仕舞「胡 蝶」

吉野の奥に住む僧が、花の都を見物しようと上京し、一条大宮のあたりにやって来ます。そこに由緒ありげな古宮があり、その御殿の階段の下に梅が今を盛りと美しく咲いています。僧が立ち寄って眺めていると、そこへ人気のなさそうな家の中から、一人の女性が現れ声をかけて来ます。そして、この御殿や梅の木について語ってくれます。僧は喜んで、女の素性を問いただすと、実は自分は人間ではなく胡蝶の精だと明かします。そして、春、夏、秋と草木の花かがりし、法華経の功徳を受けたいのですといい、荘子が夢で胡蝶になったという故事や、光源氏が童に胡蝶の舞をまわせ御船遊びをなさったことなどを語り、もう一度、御僧の夢の中でお会いしましょうと夕空に消えてゆきます。

 

 

 

 

 

狂言「狐 塚」

主人は鳥が狐塚の田を荒らすので太郎冠者と次郎冠者に番をするように命令する。

ところが狐塚は夜になると狐が出て人を化かすので、気を付けよと念を押し鳥を追うための鳴子を持たせふたりを狐塚に向かわせる。二人は狐塚にやってきて早速に鳴子を使って鳥を追い出していたがだんだんと日も暮れてきたので主人の用意してくれた庵(休み所)で休むことにする。そこへ主人が差し入れとしてお酒を持ってきたのだが二人は狐が化けたおのだと思い、狐の正体を明かそうと松葉を焼いて煙で主人をいぶすが本物とわかり叱られて二人は逃げてゆく。 

 

 

 

 

 

能 「羽 衣 (和合の舞)」

春の朝、三保の松原に住む漁師・白龍(はくりょう)は、仲間と釣りに出た折に、松の枝に掛かった美しい衣を見つける。

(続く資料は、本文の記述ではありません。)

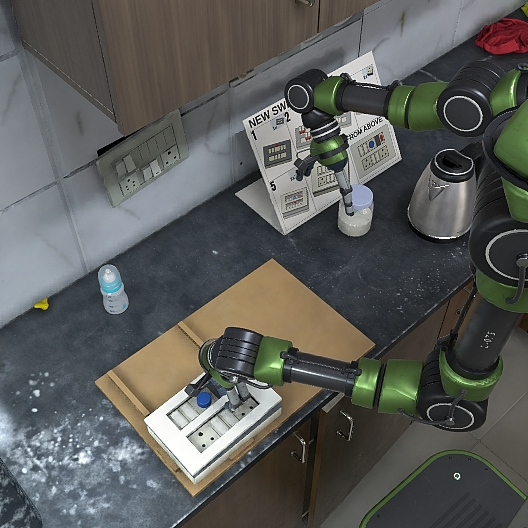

家宝にするため持ち帰ろうとした白龍に、天女が現れて、その羽衣を返して欲しいと頼む。白龍は、はじめ聞き入れず返そうとしないが、「それがないと、天に帰れない。」と悲しむ天女の姿に心を動かされ、天女の舞を見せてもらう代わりに、衣を返すことにする。

羽衣を着た天女は、月宮の様子を表す舞いなどを見せ、さらには春の三保の松原を賛美しながら舞い続け、やがて彼方の富士山へ舞い上がり、霞にまぎれて消えてゆく。